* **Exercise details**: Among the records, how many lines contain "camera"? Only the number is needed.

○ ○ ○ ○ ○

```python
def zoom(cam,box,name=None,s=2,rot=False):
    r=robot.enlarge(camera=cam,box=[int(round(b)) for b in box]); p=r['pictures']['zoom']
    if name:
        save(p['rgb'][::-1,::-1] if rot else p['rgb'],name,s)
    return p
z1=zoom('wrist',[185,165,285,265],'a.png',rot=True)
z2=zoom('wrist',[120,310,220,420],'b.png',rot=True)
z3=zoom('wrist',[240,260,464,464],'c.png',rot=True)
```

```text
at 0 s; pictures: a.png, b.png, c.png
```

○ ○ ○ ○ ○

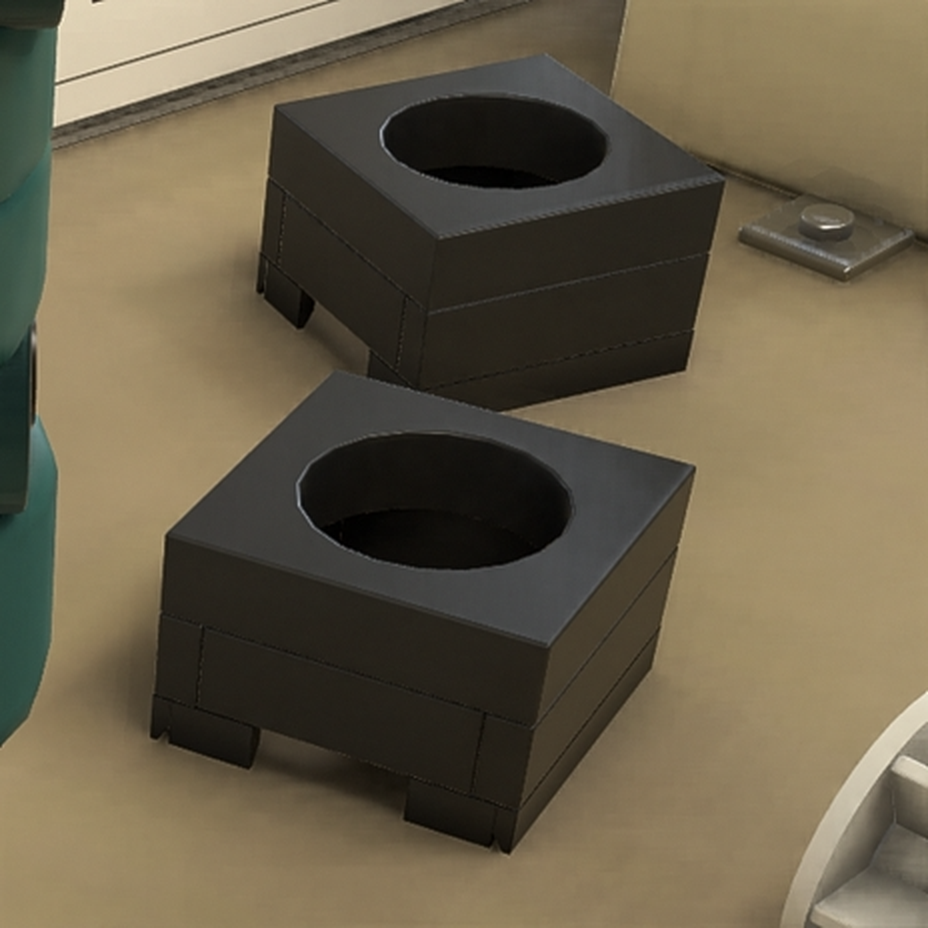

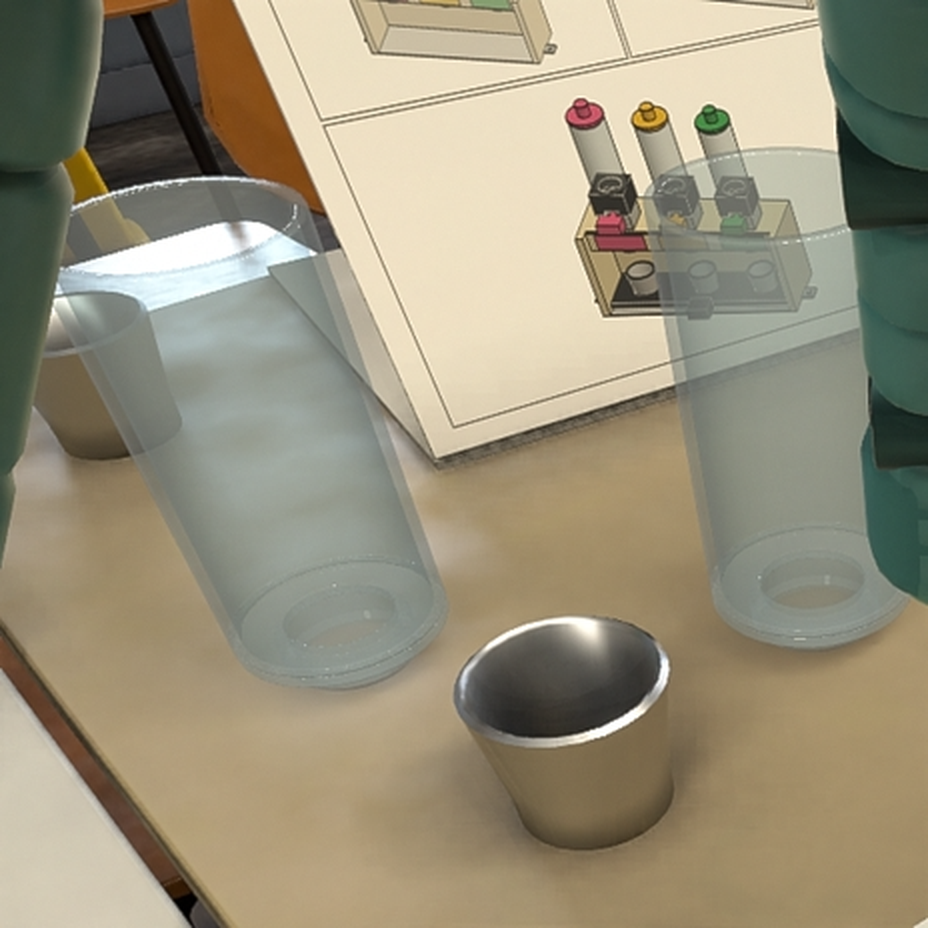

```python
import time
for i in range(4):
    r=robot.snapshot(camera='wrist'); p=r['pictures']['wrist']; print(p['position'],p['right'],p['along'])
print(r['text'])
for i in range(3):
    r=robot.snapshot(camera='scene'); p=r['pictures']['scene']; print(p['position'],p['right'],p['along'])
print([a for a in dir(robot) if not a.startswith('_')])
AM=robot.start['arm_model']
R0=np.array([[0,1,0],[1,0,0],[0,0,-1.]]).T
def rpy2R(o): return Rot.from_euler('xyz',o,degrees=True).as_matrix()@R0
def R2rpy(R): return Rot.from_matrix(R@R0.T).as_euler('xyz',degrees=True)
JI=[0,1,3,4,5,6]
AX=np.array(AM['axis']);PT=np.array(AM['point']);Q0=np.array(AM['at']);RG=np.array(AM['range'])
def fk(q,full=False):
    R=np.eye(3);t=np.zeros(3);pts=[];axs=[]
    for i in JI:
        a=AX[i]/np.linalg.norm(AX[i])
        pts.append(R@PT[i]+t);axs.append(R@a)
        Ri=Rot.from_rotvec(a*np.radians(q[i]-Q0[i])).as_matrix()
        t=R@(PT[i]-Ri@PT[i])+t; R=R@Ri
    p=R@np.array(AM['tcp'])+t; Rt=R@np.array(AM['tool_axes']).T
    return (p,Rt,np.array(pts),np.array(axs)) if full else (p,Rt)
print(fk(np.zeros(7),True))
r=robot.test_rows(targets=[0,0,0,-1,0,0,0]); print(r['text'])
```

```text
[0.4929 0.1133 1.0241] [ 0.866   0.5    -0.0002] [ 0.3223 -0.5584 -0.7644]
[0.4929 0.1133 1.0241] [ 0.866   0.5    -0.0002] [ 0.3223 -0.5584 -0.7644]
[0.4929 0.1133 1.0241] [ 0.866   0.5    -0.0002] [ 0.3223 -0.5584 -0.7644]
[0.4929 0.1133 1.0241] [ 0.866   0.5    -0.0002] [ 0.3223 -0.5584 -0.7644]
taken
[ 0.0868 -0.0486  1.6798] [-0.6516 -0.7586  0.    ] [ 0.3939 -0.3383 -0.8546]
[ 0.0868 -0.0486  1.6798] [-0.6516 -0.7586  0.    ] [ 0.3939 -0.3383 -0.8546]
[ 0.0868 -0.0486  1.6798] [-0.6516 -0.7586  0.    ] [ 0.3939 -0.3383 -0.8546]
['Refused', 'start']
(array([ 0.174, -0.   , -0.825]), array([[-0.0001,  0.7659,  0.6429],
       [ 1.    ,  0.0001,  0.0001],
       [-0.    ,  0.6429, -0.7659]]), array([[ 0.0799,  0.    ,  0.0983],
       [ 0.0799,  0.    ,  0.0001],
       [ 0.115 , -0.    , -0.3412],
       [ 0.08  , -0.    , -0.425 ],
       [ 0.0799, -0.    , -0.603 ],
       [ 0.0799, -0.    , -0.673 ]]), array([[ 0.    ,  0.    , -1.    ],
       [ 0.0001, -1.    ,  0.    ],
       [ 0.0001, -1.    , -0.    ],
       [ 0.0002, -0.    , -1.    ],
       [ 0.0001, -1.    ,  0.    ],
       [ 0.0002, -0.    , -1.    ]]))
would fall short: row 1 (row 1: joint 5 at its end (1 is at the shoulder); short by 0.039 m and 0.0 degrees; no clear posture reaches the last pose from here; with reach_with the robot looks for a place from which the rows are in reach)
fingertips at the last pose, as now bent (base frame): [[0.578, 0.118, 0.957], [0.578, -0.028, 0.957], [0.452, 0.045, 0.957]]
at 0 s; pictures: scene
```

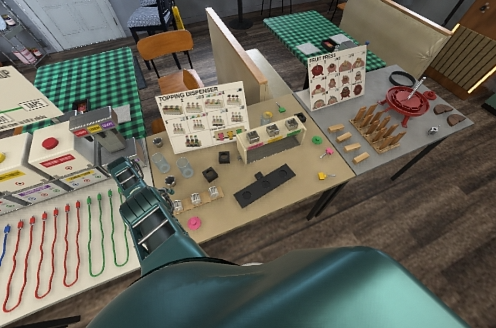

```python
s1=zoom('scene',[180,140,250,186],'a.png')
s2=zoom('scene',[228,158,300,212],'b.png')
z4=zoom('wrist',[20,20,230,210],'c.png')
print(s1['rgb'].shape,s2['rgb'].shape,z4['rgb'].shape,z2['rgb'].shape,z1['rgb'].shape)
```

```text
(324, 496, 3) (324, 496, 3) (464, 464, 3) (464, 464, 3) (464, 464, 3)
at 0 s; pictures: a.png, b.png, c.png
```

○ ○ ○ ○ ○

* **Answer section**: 3